Principles vs Tribes
It is not a "principle" if you only adhere to it when you benefit from doing so.
Tribalism is innate, and it exists for a reason. Social trust has been shown to correlate strongly with prosperity, and the simplest mechanism for achieving social trust is preference for family or otherwise closely-related people. Given “survival of the fittest”, tribalism improves fitness. People with shared upbringings or values can reasonably expect each other to act in ways that are congruent with group well-being.

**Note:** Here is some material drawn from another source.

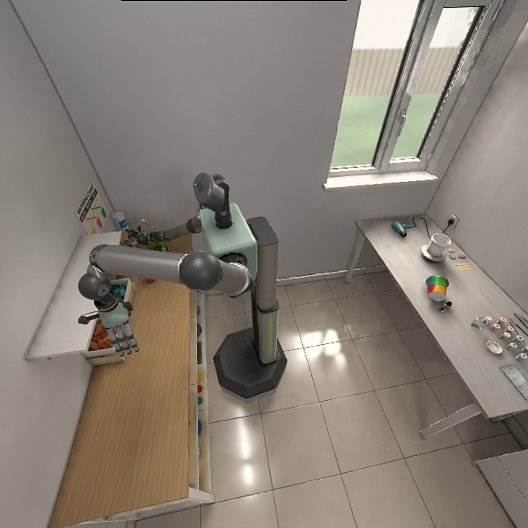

Thousands of years of tribalism-focused societies saw relatively slow improvements in technology and wealth. Then came an explosion of something different: Societies that not tribal affiliations or ethnostates, but rather, were founded on principles. The United States, with its Constitution, is the most prominent example. A principle is a counterintuitive thing for a human being; it requires him to prefer members of the outgroup even over his own family members should his family member run afoul of the principle. In short, it is anti-tribalism.
The elevation of principles over tribalism enabled an explosion of prosperity by creating “trust” beyond the tribe. No longer was collaboration effectively bounded by Dunbar’s number. This growth has never been set in stone, though. It will always be human nature to revert to tribalism. Moreover, much needs to be said about which principles we prefer. Not all principles are beneficial, and tribalism is preferable to bad principles.
This Substack will particularly focus on the principles that have correlated (almost certainly causally) with Western prosperity. We will define our terms and discuss their merits. Along the way, we’ll also comment on current events and their relationship with various principles, as well as the many examples of tribalism posing as principle.